A non-linear regression equation between SPT (Nc) and shear wave velocity (Vs).

8 Conclusion

The current study examined the relationship between the bedrock depth and fundamental frequency in Shimla city, an area in the Himalayan frontal part that has experienced unplanned modernization and is susceptible to site amplification. This study used different field measurement techniques, namely, HVSR, MSOR, and MASW, to perform H/V forward modelling and establish an empirical relationship by non-linear regression modelling. The empirical relationship derived from the study provides depth of major contrast that corresponds to the thickness of soft sediments, so the present equation also provides input for the locations in surrounding or areas sharing similar geological complexibility. The advantage of using joint fit inversion and forward modelling techniques to calculate the depth of sediments is that they can provide more accurate and reliable results, especially in complex environments. Furthermore, by combining different types of data, such as HVSR and dispersion curves, these methods can account for lateral heterogeneities and other factors that may affect the interpretation of data. Additionally, the forward modelling technique allows for the testing and validation of different models and scenarios, which can help to improve the accuracy of results.
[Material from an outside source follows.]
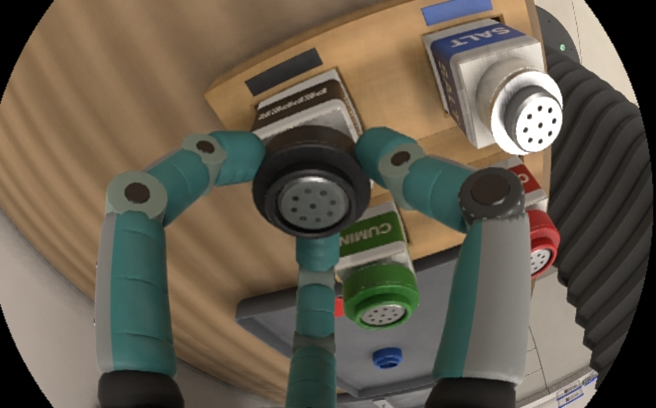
One important point highlighted in the study is that structures in Shimla city are built on fragile lithology that is extremely vulnerable to landslides. Therefore, understanding the ground response characteristics in this area is crucial for assessing the seismic hazard and developing effective mitigation strategies. However, the standard penetration test performed on the specific site did not yield good results. This suggests that other methods, such as the ones used in this study, can be used to estimate the thickness of sediments and shear wave velocity. Overall, the study provides important insights into the ground response characteristics of Shimla city, which can be used to inform seismic hazard assessment and mitigation strategies in the area.